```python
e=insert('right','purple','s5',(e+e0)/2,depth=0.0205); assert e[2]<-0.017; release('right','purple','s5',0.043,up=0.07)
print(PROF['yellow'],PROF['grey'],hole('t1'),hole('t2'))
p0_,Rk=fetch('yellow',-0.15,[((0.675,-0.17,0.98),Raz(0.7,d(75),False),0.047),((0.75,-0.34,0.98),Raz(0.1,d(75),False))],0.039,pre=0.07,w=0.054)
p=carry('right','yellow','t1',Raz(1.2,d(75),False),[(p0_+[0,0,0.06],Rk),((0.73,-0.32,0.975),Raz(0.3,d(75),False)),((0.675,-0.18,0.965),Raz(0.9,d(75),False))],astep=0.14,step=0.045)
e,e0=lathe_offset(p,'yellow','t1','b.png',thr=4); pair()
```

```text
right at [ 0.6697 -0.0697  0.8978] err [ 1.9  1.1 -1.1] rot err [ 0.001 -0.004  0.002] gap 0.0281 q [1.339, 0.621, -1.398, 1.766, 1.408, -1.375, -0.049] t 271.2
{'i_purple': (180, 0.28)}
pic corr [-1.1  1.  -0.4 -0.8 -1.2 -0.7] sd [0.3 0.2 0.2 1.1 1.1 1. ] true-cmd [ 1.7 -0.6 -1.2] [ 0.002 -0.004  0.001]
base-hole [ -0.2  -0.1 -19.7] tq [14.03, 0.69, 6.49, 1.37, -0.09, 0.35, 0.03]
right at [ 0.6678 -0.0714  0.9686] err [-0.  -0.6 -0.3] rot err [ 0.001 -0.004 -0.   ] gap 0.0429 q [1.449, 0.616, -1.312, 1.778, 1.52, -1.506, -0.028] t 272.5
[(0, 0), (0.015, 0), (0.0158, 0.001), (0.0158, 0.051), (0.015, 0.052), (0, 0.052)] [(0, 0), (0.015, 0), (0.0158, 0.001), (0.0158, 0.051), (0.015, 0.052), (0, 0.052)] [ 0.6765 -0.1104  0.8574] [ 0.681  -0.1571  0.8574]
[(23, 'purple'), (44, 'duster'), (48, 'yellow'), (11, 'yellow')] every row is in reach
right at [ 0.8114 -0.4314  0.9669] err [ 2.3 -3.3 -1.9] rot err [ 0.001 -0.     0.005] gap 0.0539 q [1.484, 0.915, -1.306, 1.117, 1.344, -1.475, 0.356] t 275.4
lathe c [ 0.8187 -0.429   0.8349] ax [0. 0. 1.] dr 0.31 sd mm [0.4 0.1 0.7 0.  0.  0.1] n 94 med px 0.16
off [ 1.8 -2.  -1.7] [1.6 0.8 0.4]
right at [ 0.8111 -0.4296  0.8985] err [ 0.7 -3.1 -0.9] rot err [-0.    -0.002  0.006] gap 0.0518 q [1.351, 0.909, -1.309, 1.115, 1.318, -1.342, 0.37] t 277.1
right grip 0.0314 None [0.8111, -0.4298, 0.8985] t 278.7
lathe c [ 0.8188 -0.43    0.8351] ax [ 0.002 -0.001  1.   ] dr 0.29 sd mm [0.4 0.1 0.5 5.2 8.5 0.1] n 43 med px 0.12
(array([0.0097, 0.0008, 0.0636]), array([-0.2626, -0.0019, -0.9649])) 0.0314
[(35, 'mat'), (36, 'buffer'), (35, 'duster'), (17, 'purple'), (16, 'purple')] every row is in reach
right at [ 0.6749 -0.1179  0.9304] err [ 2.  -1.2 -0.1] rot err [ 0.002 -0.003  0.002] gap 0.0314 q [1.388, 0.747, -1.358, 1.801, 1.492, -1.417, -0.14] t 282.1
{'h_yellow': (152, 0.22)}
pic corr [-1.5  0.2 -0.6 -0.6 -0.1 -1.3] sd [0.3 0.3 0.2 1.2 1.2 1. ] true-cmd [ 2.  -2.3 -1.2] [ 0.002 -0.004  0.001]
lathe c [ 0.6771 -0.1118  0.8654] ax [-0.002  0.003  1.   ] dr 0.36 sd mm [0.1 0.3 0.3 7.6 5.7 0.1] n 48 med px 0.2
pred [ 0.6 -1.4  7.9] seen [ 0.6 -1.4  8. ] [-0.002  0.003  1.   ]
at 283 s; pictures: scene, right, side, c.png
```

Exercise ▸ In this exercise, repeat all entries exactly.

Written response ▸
```python
e=insert('right','purple','s5',(e+e0)/2,depth=0.0205); assert e[2]<-0.017; release('right','purple','s5',0.043,up=0.07)
print(PROF['yellow'],PROF['grey'],hole('t1'),hole('t2'))
p0_,Rk=fetch('yellow',-0.15,[((0.675,-0.17,0.98),Raz(0.7,d(75),False),0.047),((0.75,-0.34,0.98),Raz(0.1,d(75),False))],0.039,pre=0.07,w=0.054)
p=carry('right','yellow','t1',Raz(1.2,d(75),False),[(p0_+[0,0,0.06],Rk),((0.73,-0.32,0.975),Raz(0.3,d(75),False)),((0.675,-0.18,0.965),Raz(0.9,d(75),False))],astep=0.14,step=0.045)
e,e0=lathe_offset(p,'yellow','t1','b.png',thr=4); pair()
```

```text
right at [ 0.6697 -0.0697  0.8978] err [ 1.9  1.1 -1.1] rot err [ 0.001 -0.004  0.002] gap 0.0281 q [1.339, 0.621, -1.398, 1.766, 1.408, -1.375, -0.049] t 271.2
{'i_purple': (180, 0.28)}
pic corr [-1.1  1.  -0.4 -0.8 -1.2 -0.7] sd [0.3 0.2 0.2 1.1 1.1 1. ] true-cmd [ 1.7 -0.6 -1.2] [ 0.002 -0.004  0.001]
base-hole [ -0.2  -0.1 -19.7] tq [14.03, 0.69, 6.49, 1.37, -0.09, 0.35, 0.03]
right at [ 0.6678 -0.0714  0.9686] err [-0.  -0.6 -0.3] rot err [ 0.001 -0.004 -0.   ] gap 0.0429 q [1.449, 0.616, -1.312, 1.778, 1.52, -1.506, -0.028] t 272.5
[(0, 0), (0.015, 0), (0.0158, 0.001), (0.0158, 0.051), (0.015, 0.052), (0, 0.052)] [(0, 0), (0.015, 0), (0.0158, 0.001), (0.0158, 0.051), (0.015, 0.052), (0, 0.052)] [ 0.6765 -0.1104  0.8574] [ 0.681  -0.1571  0.8574]
[(23, 'purple'), (44, 'duster'), (48, 'yellow'), (11, 'yellow')] every row is in reach
right at [ 0.8114 -0.4314  0.9669] err [ 2.3 -3.3 -1.9] rot err [ 0.001 -0.     0.005] gap 0.0539 q [1.484, 0.915, -1.306, 1.117, 1.344, -1.475, 0.356] t 275.4
lathe c [ 0.8187 -0.429   0.8349] ax [0. 0. 1.] dr 0.31 sd mm [0.4 0.1 0.7 0.  0.  0.1] n 94 med px 0.16
off [ 1.8 -2.  -1.7] [1.6 0.8 0.4]
right at [ 0.8111 -0.4296  0.8985] err [ 0.7 -3.1 -0.9] rot err [-0.    -0.002  0.006] gap 0.0518 q [1.351, 0.909, -1.309, 1.115, 1.318, -1.342, 0.37] t 277.1
right grip 0.0314 None [0.8111, -0.4298, 0.8985] t 278.7
lathe c [ 0.8188 -0.43    0.8351] ax [ 0.002 -0.001  1.   ] dr 0.29 sd mm [0.4 0.1 0.5 5.2 8.5 0.1] n 43 med px 0.12
(array([0.0097, 0.0008, 0.0636]), array([-0.2626, -0.0019, -0.9649])) 0.0314
[(35, 'mat'), (36, 'buffer'), (35, 'duster'), (17, 'purple'), (16, 'purple')] every row is in reach
right at [ 0.6749 -0.1179  0.9304] err [ 2.  -1.2 -0.1] rot err [ 0.002 -0.003  0.002] gap 0.0314 q [1.388, 0.747, -1.358, 1.801, 1.492, -1.417, -0.14] t 282.1
{'h_yellow': (152, 0.22)}
pic corr [-1.5  0.2 -0.6 -0.6 -0.1 -1.3] sd [0.3 0.3 0.2 1.2 1.2 1. ] true-cmd [ 2.  -2.3 -1.2] [ 0.002 -0.004  0.001]
lathe c [ 0.6771 -0.1118  0.8654] ax [-0.002  0.003  1.   ] dr 0.36 sd mm [0.1 0.3 0.3 7.6 5.7 0.1] n 48 med px 0.2
pred [ 0.6 -1.4  7.9] seen [ 0.6 -1.4  8. ] [-0.002  0.003  1.   ]
at 283 s; pictures: scene, right, side, c.png
```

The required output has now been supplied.